Die Herstellung von Batterieelektroden zählt zu den energie- und kostenintensivsten Prozessschritten in der Zellproduktion. Konventionelle Nassbeschichtungsverfahren nutzen Lösungsmittel, die aufwendig getrocknet und zurückgewonnen werden müssen. Dieser Prozess erfordert große Anlagen, hohe Temperaturen und einen erheblichen Energieeinsatz.Die Trockenbeschichtung verzichtet auf diese Lösungsmittel. Sie reduziert den Energiebedarf deutlich und vereinfacht die Prozesskette. Gleichzeitig stellt sie hohe Anforderungen an die eingesetzten Materialien, insbesondere an Binder, Additive und Aktivmaterialien. Diese müssen mechanische Stabilität, elektrische Leitfähigkeit und eine gleichmäßige Schichtbildung auch ohne flüssige Phase gewährleisten.
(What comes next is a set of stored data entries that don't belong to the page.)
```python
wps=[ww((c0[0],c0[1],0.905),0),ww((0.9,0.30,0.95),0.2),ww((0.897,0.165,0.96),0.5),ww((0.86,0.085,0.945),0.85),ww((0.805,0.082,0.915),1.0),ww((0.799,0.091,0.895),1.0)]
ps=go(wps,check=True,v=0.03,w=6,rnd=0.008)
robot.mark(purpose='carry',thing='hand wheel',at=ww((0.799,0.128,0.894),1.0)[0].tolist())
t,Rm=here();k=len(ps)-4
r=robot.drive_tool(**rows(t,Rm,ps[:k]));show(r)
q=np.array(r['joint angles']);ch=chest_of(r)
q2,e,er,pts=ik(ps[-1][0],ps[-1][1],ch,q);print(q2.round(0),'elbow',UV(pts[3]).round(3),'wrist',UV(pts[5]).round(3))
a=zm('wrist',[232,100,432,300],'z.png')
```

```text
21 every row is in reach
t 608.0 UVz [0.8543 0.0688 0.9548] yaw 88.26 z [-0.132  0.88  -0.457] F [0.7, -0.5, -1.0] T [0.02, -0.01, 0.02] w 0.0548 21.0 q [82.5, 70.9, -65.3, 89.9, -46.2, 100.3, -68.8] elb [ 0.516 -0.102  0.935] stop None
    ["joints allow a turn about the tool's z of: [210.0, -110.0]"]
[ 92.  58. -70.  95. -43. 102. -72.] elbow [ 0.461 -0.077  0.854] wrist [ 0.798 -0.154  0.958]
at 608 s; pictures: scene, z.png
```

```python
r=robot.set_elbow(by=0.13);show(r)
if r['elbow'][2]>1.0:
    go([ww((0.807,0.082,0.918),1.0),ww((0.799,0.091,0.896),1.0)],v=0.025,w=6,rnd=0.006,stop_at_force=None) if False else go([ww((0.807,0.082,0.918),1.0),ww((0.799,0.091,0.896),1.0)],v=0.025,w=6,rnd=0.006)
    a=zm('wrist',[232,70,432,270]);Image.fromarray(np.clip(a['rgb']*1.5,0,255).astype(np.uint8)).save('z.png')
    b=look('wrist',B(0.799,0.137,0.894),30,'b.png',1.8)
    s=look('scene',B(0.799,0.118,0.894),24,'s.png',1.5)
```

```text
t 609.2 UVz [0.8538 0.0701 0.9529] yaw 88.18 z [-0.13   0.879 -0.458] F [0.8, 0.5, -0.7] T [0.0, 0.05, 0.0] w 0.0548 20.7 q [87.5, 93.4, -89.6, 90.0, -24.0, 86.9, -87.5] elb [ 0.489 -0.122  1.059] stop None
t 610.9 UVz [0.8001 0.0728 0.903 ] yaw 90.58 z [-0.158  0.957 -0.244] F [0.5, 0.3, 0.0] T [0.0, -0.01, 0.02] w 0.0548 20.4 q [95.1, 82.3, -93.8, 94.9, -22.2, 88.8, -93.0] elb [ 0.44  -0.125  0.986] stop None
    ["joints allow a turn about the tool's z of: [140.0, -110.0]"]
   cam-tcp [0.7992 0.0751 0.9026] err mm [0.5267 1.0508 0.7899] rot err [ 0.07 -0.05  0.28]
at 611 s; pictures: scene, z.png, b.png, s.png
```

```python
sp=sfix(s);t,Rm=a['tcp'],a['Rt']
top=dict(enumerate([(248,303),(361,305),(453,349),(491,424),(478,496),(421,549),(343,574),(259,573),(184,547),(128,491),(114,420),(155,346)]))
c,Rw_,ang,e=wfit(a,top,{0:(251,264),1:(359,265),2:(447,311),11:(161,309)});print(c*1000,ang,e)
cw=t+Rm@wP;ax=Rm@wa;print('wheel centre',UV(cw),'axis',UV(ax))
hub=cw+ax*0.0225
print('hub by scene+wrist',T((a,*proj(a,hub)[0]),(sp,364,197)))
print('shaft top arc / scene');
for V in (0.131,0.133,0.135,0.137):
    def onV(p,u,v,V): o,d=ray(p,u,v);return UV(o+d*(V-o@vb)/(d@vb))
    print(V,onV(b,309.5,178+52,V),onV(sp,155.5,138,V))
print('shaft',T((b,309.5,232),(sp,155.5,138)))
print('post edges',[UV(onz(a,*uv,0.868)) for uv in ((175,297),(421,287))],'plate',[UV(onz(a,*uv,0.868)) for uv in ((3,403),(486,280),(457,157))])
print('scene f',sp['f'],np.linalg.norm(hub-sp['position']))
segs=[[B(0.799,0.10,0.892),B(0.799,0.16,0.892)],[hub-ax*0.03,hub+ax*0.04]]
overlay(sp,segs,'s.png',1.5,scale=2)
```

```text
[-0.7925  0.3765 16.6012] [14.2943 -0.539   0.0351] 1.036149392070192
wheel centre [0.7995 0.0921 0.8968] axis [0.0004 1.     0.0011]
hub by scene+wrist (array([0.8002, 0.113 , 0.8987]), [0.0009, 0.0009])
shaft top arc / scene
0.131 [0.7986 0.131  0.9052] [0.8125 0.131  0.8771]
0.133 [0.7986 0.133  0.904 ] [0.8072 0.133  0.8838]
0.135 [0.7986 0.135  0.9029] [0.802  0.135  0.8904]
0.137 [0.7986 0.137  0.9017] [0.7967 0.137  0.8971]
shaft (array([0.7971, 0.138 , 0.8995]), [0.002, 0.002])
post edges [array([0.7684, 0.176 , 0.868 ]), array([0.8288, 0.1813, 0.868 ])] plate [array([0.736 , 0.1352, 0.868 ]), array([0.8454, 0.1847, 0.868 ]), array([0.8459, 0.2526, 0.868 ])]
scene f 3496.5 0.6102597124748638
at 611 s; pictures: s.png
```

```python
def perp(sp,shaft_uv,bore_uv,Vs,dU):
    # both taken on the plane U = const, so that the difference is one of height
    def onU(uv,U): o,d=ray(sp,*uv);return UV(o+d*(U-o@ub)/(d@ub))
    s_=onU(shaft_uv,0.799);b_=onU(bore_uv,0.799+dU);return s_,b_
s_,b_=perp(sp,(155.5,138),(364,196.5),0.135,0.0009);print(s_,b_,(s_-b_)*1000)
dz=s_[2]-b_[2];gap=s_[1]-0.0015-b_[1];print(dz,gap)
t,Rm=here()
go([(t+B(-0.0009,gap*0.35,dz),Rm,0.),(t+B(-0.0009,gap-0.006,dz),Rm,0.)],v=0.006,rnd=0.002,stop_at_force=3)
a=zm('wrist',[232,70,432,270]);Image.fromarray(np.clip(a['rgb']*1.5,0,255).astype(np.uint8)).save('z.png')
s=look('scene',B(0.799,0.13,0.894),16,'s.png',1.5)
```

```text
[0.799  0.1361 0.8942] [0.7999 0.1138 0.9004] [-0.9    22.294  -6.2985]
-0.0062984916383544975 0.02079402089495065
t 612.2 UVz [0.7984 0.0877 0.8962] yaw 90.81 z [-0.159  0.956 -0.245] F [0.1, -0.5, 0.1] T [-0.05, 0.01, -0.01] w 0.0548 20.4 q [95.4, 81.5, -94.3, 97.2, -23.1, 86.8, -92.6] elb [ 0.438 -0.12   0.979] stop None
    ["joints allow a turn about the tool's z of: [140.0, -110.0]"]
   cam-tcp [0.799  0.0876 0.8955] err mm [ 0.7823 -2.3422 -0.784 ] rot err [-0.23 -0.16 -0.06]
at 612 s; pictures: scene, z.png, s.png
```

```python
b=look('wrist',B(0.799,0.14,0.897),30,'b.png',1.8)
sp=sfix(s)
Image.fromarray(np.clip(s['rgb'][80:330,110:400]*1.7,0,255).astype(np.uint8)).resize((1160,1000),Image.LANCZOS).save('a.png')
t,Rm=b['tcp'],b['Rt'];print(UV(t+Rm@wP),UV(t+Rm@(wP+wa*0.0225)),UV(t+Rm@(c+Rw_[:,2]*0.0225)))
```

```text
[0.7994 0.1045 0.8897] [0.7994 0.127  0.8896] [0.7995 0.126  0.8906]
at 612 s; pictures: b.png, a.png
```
Fluorfreie Binder: Alternative zu PTFE

Aktuelle Trockenbeschichtungsverfahren nutzen häufig Binder auf Basis von Polytetrafluorethylen (PTFE), deren Herstellung auf per- und polyfluorierten Alkylsubstanzen (PFAS) basiert. Diese Stoffgruppe steht im Fokus regulatorischer und ökologischer Diskussionen. Vor diesem Hintergrund gewinnen neue Materialkonzepte und integrierte Prozessansätze an Bedeutung. Sie entscheiden darüber, ob sich die Trockenbeschichtung in großem Maßstab industriell durchsetzt und zur wirtschaftlichen Herstellung moderner Batteriezellen beiträgt. Im Projekt FREDY entwickeln Forscher Fraunhofer-Institut für Werkstoff- und Strahltechnik IWS und des taiwanesischen Industrial Technology Research Institute (ITRI) fluorfreie Alternativen mit vergleichbarer oder verbesserter Verarbeitbarkeit.Das Fraunhofer IWS bringt seine Technologie DRYtraec ein und erweitert sie um neue Materialsysteme. Der Ansatz reduziert den Einsatz kritischer Stoffe und stärkt die Nachhaltigkeit der Elektrodenfertigung.

Stabilere Aktivmaterialien durch ALD

Parallel optimiert das Projekt die Aktivmaterialien. Das Team nutzt die Atomic-Layer-Deposition-Technologie von ITRI, um definierte Beschichtungen auf Partikeloberflächen aufzubringen. Diese „Core-Shell-Strukturen“ erhöhen die elektrochemische Stabilität und verbessern die Leistungsfähigkeit der Zellen. ITRI bringt seine Expertise in der Entwicklung solcher Partikelsysteme ein und ergänzt die Kompetenzen des Fraunhofer IWS in der Trockenbeschichtung. 
Das Projekt richtet sich an Materialhersteller, Anlagenbauer und Zellproduzenten. Die enge Verzahnung von Material-, Prozess- und Anlagenentwicklung verkürzt Entwicklungszyklen und erleichtert die Überführung in industrielle Fertigung. Die Zusammenarbeit stärkt zudem die technologische Souveränität im Batteriebereich in Deutschland und Taiwan. Das Projekt läuft von September 2025 bis August 2028.